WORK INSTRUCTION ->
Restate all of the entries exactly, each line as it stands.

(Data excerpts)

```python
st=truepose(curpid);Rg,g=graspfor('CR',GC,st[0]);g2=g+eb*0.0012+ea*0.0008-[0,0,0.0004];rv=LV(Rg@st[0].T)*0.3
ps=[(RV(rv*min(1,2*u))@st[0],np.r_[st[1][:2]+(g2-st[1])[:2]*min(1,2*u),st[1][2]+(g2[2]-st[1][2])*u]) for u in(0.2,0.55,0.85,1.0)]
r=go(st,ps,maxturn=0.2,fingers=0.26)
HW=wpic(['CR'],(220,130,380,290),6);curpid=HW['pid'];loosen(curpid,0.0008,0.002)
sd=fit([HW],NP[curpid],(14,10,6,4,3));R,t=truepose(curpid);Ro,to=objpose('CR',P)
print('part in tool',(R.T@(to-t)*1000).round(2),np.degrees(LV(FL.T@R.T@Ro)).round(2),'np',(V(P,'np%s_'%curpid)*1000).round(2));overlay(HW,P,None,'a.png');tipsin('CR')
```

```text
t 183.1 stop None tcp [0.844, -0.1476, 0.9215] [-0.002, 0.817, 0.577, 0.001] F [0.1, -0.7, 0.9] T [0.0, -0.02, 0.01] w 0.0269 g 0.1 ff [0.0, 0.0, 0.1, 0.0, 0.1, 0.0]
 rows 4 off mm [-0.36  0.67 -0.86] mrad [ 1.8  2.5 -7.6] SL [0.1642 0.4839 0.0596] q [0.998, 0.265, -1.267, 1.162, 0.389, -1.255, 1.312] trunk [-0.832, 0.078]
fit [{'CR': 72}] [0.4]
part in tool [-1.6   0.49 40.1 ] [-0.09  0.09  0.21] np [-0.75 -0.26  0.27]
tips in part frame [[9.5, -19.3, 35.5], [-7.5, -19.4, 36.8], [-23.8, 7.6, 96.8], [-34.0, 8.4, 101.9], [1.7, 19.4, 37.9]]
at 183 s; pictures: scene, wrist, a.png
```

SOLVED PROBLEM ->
```python
st=truepose(curpid);Rg,g=graspfor('CR',GC,st[0]);g2=g+eb*0.0012+ea*0.0008-[0,0,0.0004];rv=LV(Rg@st[0].T)*0.3
ps=[(RV(rv*min(1,2*u))@st[0],np.r_[st[1][:2]+(g2-st[1])[:2]*min(1,2*u),st[1][2]+(g2[2]-st[1][2])*u]) for u in(0.2,0.55,0.85,1.0)]
r=go(st,ps,maxturn=0.2,fingers=0.26)
HW=wpic(['CR'],(220,130,380,290),6);curpid=HW['pid'];loosen(curpid,0.0008,0.002)
sd=fit([HW],NP[curpid],(14,10,6,4,3));R,t=truepose(curpid);Ro,to=objpose('CR',P)
print('part in tool',(R.T@(to-t)*1000).round(2),np.degrees(LV(FL.T@R.T@Ro)).round(2),'np',(V(P,'np%s_'%curpid)*1000).round(2));overlay(HW,P,None,'a.png');tipsin('CR')
```

```text
t 183.1 stop None tcp [0.844, -0.1476, 0.9215] [-0.002, 0.817, 0.577, 0.001] F [0.1, -0.7, 0.9] T [0.0, -0.02, 0.01] w 0.0269 g 0.1 ff [0.0, 0.0, 0.1, 0.0, 0.1, 0.0]
 rows 4 off mm [-0.36  0.67 -0.86] mrad [ 1.8  2.5 -7.6] SL [0.1642 0.4839 0.0596] q [0.998, 0.265, -1.267, 1.162, 0.389, -1.255, 1.312] trunk [-0.832, 0.078]
fit [{'CR': 72}] [0.4]
part in tool [-1.6   0.49 40.1 ] [-0.09  0.09  0.21] np [-0.75 -0.26  0.27]
tips in part frame [[9.5, -19.3, 35.5], [-7.5, -19.4, 36.8], [-23.8, 7.6, 96.8], [-34.0, 8.4, 101.9], [1.7, 19.4, 37.9]]
at 183 s; pictures: scene, wrist, a.png
```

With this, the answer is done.